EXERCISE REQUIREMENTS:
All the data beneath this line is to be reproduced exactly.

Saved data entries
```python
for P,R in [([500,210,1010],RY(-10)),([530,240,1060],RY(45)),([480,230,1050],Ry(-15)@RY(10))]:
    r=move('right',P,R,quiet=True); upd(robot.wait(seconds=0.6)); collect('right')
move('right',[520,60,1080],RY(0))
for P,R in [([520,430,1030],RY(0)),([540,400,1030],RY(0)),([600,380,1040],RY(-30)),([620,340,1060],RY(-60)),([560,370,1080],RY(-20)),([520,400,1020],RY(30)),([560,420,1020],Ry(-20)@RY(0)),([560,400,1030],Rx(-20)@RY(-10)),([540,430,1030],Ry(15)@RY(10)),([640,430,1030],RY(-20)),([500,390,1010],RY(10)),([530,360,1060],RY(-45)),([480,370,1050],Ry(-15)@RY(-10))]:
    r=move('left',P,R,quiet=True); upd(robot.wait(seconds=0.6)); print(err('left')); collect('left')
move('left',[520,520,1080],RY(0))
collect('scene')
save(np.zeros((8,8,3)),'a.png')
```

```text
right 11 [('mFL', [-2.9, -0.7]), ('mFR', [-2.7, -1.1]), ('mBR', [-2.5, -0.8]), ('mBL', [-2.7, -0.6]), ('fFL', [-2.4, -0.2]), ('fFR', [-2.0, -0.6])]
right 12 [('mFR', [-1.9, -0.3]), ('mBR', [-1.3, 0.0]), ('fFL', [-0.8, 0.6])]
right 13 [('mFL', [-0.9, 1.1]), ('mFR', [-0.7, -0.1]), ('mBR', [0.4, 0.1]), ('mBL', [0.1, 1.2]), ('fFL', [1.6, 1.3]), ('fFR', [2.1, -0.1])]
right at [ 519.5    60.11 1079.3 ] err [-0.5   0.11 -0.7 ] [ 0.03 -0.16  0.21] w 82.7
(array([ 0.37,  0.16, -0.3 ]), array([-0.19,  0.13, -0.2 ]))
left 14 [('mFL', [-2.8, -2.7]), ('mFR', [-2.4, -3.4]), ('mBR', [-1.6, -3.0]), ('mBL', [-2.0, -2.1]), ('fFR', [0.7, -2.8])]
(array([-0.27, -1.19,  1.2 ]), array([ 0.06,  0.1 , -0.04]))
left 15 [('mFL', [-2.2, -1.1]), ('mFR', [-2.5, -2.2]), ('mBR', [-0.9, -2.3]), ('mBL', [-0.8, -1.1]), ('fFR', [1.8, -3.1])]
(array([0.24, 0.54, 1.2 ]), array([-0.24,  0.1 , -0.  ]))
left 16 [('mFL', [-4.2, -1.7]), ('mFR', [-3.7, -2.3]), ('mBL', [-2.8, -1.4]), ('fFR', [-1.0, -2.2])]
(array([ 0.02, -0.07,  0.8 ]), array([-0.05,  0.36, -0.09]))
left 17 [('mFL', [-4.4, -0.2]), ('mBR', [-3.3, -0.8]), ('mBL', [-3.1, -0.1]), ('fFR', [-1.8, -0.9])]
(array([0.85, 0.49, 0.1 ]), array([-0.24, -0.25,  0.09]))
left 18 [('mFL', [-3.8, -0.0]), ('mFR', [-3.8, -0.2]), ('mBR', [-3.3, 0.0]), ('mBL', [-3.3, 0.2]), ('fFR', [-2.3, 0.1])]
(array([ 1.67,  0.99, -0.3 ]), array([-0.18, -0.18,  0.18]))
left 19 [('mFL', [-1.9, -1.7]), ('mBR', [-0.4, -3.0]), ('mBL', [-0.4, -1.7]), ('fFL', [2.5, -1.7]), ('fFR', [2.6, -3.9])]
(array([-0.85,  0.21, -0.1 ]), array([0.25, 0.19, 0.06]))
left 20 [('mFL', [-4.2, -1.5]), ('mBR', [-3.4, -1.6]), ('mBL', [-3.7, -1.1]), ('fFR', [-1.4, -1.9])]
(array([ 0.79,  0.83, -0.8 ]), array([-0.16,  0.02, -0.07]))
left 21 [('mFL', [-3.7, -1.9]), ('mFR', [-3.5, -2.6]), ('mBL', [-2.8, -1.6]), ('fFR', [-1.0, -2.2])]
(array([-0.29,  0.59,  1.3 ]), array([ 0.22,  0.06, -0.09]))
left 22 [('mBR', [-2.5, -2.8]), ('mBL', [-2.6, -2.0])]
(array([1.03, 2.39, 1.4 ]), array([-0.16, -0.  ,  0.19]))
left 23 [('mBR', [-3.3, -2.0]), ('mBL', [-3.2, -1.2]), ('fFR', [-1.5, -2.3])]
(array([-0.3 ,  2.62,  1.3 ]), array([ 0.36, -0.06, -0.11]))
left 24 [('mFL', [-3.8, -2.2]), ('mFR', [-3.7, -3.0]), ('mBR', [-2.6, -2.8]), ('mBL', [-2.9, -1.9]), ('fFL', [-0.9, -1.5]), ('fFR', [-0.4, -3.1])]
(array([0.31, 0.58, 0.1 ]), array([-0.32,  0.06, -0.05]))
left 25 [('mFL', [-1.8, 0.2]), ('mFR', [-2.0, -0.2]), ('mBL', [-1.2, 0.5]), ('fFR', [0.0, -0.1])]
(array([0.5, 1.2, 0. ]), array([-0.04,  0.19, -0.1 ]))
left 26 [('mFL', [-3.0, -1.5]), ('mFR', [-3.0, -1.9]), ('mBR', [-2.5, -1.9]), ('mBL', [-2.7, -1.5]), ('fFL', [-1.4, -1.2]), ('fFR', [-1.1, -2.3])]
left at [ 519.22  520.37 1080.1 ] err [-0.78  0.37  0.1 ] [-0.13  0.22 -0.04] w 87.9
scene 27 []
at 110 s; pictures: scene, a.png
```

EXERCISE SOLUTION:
```python
for P,R in [([500,210,1010],RY(-10)),([530,240,1060],RY(45)),([480,230,1050],Ry(-15)@RY(10))]:
    r=move('right',P,R,quiet=True); upd(robot.wait(seconds=0.6)); collect('right')
move('right',[520,60,1080],RY(0))
for P,R in [([520,430,1030],RY(0)),([540,400,1030],RY(0)),([600,380,1040],RY(-30)),([620,340,1060],RY(-60)),([560,370,1080],RY(-20)),([520,400,1020],RY(30)),([560,420,1020],Ry(-20)@RY(0)),([560,400,1030],Rx(-20)@RY(-10)),([540,430,1030],Ry(15)@RY(10)),([640,430,1030],RY(-20)),([500,390,1010],RY(10)),([530,360,1060],RY(-45)),([480,370,1050],Ry(-15)@RY(-10))]:
    r=move('left',P,R,quiet=True); upd(robot.wait(seconds=0.6)); print(err('left')); collect('left')
move('left',[520,520,1080],RY(0))
collect('scene')
save(np.zeros((8,8,3)),'a.png')
```

```text
right 11 [('mFL', [-2.9, -0.7]), ('mFR', [-2.7, -1.1]), ('mBR', [-2.5, -0.8]), ('mBL', [-2.7, -0.6]), ('fFL', [-2.4, -0.2]), ('fFR', [-2.0, -0.6])]
right 12 [('mFR', [-1.9, -0.3]), ('mBR', [-1.3, 0.0]), ('fFL', [-0.8, 0.6])]
right 13 [('mFL', [-0.9, 1.1]), ('mFR', [-0.7, -0.1]), ('mBR', [0.4, 0.1]), ('mBL', [0.1, 1.2]), ('fFL', [1.6, 1.3]), ('fFR', [2.1, -0.1])]
right at [ 519.5    60.11 1079.3 ] err [-0.5   0.11 -0.7 ] [ 0.03 -0.16  0.21] w 82.7
(array([ 0.37,  0.16, -0.3 ]), array([-0.19,  0.13, -0.2 ]))
left 14 [('mFL', [-2.8, -2.7]), ('mFR', [-2.4, -3.4]), ('mBR', [-1.6, -3.0]), ('mBL', [-2.0, -2.1]), ('fFR', [0.7, -2.8])]
(array([-0.27, -1.19,  1.2 ]), array([ 0.06,  0.1 , -0.04]))
left 15 [('mFL', [-2.2, -1.1]), ('mFR', [-2.5, -2.2]), ('mBR', [-0.9, -2.3]), ('mBL', [-0.8, -1.1]), ('fFR', [1.8, -3.1])]
(array([0.24, 0.54, 1.2 ]), array([-0.24,  0.1 , -0.  ]))
left 16 [('mFL', [-4.2, -1.7]), ('mFR', [-3.7, -2.3]), ('mBL', [-2.8, -1.4]), ('fFR', [-1.0, -2.2])]
(array([ 0.02, -0.07,  0.8 ]), array([-0.05,  0.36, -0.09]))
left 17 [('mFL', [-4.4, -0.2]), ('mBR', [-3.3, -0.8]), ('mBL', [-3.1, -0.1]), ('fFR', [-1.8, -0.9])]
(array([0.85, 0.49, 0.1 ]), array([-0.24, -0.25,  0.09]))
left 18 [('mFL', [-3.8, -0.0]), ('mFR', [-3.8, -0.2]), ('mBR', [-3.3, 0.0]), ('mBL', [-3.3, 0.2]), ('fFR', [-2.3, 0.1])]
(array([ 1.67,  0.99, -0.3 ]), array([-0.18, -0.18,  0.18]))
left 19 [('mFL', [-1.9, -1.7]), ('mBR', [-0.4, -3.0]), ('mBL', [-0.4, -1.7]), ('fFL', [2.5, -1.7]), ('fFR', [2.6, -3.9])]
(array([-0.85,  0.21, -0.1 ]), array([0.25, 0.19, 0.06]))
left 20 [('mFL', [-4.2, -1.5]), ('mBR', [-3.4, -1.6]), ('mBL', [-3.7, -1.1]), ('fFR', [-1.4, -1.9])]
(array([ 0.79,  0.83, -0.8 ]), array([-0.16,  0.02, -0.07]))
left 21 [('mFL', [-3.7, -1.9]), ('mFR', [-3.5, -2.6]), ('mBL', [-2.8, -1.6]), ('fFR', [-1.0, -2.2])]
(array([-0.29,  0.59,  1.3 ]), array([ 0.22,  0.06, -0.09]))
left 22 [('mBR', [-2.5, -2.8]), ('mBL', [-2.6, -2.0])]
(array([1.03, 2.39, 1.4 ]), array([-0.16, -0.  ,  0.19]))
left 23 [('mBR', [-3.3, -2.0]), ('mBL', [-3.2, -1.2]), ('fFR', [-1.5, -2.3])]
(array([-0.3 ,  2.62,  1.3 ]), array([ 0.36, -0.06, -0.11]))
left 24 [('mFL', [-3.8, -2.2]), ('mFR', [-3.7, -3.0]), ('mBR', [-2.6, -2.8]), ('mBL', [-2.9, -1.9]), ('fFL', [-0.9, -1.5]), ('fFR', [-0.4, -3.1])]
(array([0.31, 0.58, 0.1 ]), array([-0.32,  0.06, -0.05]))
left 25 [('mFL', [-1.8, 0.2]), ('mFR', [-2.0, -0.2]), ('mBL', [-1.2, 0.5]), ('fFR', [0.0, -0.1])]
(array([0.5, 1.2, 0. ]), array([-0.04,  0.19, -0.1 ]))
left 26 [('mFL', [-3.0, -1.5]), ('mFR', [-3.0, -1.9]), ('mBR', [-2.5, -1.9]), ('mBL', [-2.7, -1.5]), ('fFL', [-1.4, -1.2]), ('fFR', [-1.1, -2.3])]
left at [ 519.22  520.37 1080.1 ] err [-0.78  0.37  0.1 ] [-0.13  0.22 -0.04] w 87.9
scene 27 []
at 110 s; pictures: scene, a.png
```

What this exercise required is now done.